Palamara e il trojan “a intermittenza” spento dagli investigatori alla cena con Pignatone

6 Apr 2021 11:09 - di Paolo Lami

A Pasqua e Pasquetta li ha lasciati tranquilli, indaffarati a spolpare abbacchi e ad abbuffarsi di uova di cioccolato ma, gettate le feste alle spalle, Luca Palamara torna subito a tormentare i sonni dei suoi ex colleghi, in particolare di quella parte di magistratura “ipocrita”, dice l’ex-pm romano, che vorrebbe chiudere in fretta e furia la faccenda accollandogli tutta la colpa.

Un fardello che Palamara fa sapere, per l’ennesima volta, di non essere disponibile a portare senza fiatare. Insomma venderà cara la pelle.

E, tanto per iniziare, torna sulle oramai famose cene durante le quali, assieme ai deputati Pd e renziani, alcune toghe, in rappresentanza delle correnti della magistratura, decidevano i destini delle Procure più importanti mettendo al posto giusto i tasselli del puzzle e disponendo quali auguste terga potevano occupare le relative poltrone di vertice.

Un gioco che è andato avanti per anni perché, ricorda Palamara, andava bene a tutte le correnti della magistratura. Il meccanismo si è inceppato con le intercettazioni di quelle cene da parte della Procura di Perugia.

Intercettazioni, obietta Palamara, mandando di traverso l’abbacchio pasquale ad alcuni ex-colleghi, fatte, però, con il criterio di figli e figliastri.

“Nessuno può fermare la verità dei fatti – avverte l’ex-pm in un’intervista al Tempo – Il 3 maggio del 2019 mi è stato inoculato un trojan che ha intercettato una cena presso l’hotel Champagne durante la quale si discuteva della successione di Pignatone alla Procura di Roma…”.

”Da quel momento – ricostruisce Palamara – una parte della magistratura ha voluto, in maniera ipocrita, considerarmi il capro espiatorio da immolare sull’altare della continuità e della conservazione. Sono stato radiato per aver partecipato a questo incontro, senza avere la possibilità di audire i testimoni e per questo motivo ho fatto ricorso alle Sezioni Unite civili della Cassazione“.

“Lo strumento del trojan – dice l’ex-presidente dell’Anm – usato per figure istituzionali è un punto di non ritorno. Soprattutto quando viene azionato ad intermittenza… Interessante sarebbe domandarsi e magari avere una risposta verosimile come mai la cena del 9 maggio il trojan rimase in silenzio quando eravamo insieme con Pignatone”.

”Oggi faccio parte della Commissione Giustizia del Partito Radicale – spiega – Come venivano gestiti gli incarichi tra magistrati? È un meccanismo al quale hanno partecipato tutti gli aderenti alle correnti. E sarebbe bello che a raccontare come funzionava il do ut des, non fossi solo io ma i diretti interessati a prescindere dalle chat contenute nel mio telefono“.

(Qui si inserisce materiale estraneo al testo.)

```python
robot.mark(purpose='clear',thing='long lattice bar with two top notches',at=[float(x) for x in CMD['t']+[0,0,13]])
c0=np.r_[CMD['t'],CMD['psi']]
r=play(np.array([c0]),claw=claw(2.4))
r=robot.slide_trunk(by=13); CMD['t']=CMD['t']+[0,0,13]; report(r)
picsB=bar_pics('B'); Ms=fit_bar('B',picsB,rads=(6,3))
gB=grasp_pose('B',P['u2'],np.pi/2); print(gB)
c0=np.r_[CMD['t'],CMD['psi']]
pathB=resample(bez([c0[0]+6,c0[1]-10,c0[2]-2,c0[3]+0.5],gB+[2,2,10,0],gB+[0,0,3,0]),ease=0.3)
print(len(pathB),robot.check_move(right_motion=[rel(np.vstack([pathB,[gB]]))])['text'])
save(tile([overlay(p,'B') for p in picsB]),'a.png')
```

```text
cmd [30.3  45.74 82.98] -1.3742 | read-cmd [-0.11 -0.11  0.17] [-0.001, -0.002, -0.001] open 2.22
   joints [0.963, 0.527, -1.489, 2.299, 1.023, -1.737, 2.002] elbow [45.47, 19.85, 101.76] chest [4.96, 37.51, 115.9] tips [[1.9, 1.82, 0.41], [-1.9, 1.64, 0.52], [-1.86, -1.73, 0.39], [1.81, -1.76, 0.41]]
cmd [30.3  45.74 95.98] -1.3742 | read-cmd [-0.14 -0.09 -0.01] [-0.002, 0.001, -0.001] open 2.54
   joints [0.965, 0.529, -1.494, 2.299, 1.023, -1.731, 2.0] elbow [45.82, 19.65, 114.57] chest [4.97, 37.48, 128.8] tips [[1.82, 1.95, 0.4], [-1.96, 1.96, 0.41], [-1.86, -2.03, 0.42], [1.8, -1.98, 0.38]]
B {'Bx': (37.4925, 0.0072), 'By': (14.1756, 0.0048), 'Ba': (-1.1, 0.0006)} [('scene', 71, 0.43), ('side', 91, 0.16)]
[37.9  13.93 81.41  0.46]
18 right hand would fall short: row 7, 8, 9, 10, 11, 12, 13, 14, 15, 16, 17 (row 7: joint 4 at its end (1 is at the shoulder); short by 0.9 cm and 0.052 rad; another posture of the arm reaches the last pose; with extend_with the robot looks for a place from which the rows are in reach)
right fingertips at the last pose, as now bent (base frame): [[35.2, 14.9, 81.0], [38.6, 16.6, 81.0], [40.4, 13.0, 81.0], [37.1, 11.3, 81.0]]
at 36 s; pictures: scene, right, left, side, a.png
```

Palamara affronta anche il tema delle possibili querele nei suoi confronti. C’è la fila di ex-colleghi tirati in ballo con le chat e ora pronti a querelarlo.

“Penso che” le querele “costituiranno l’occasione per chiarire davanti ai giudici e all’opinione pubblica come realmente ha funzionato il meccanismo delle correnti”, sostiene l’ex-presidente dell’Anm.

”In ogni caso – si premura di dire Palamara – voglio rassicurare che il mio racconto altro non costituisce che il mio punto di vista suffragato da chat, documenti e testimoni sulle modalità del conferimento degli incarichi all’interno della magistratura”.

”Il caso Salvini – spiega l’ex-magistrato della Procura romana richiamando la chat emersa a Perugia nella quale lo si sente dire ad un collega “c’è quella merda di Salvini”  – si inserisce in questo contesto. In realtà la chat divulgata – e sarebbe interessante capire l’uso pubblico che è stato fatto del mio cellulare finito in troppe redazioni di giornali – era una conversazione informale e del tutto privata tra me e un collega nella quale ammettevo candidamente che la logica di corrente e di appartenenza aveva Salvini come nemico“.

Ma Palamara ammette di avvertire “il peso di aver trasformato il tema della giustizia in un argomento di discussione di massa. La mia battaglia di verità non è fatta contro qualcuno ma ha l’obiettivo di squarciare il velo di ipocrisia che, all’interno della magistratura, esiste pretendendo di processare Palamara ed i suoi amici sulla base di chat private“. Insomma il vero spettacolo deve ancora cominciare.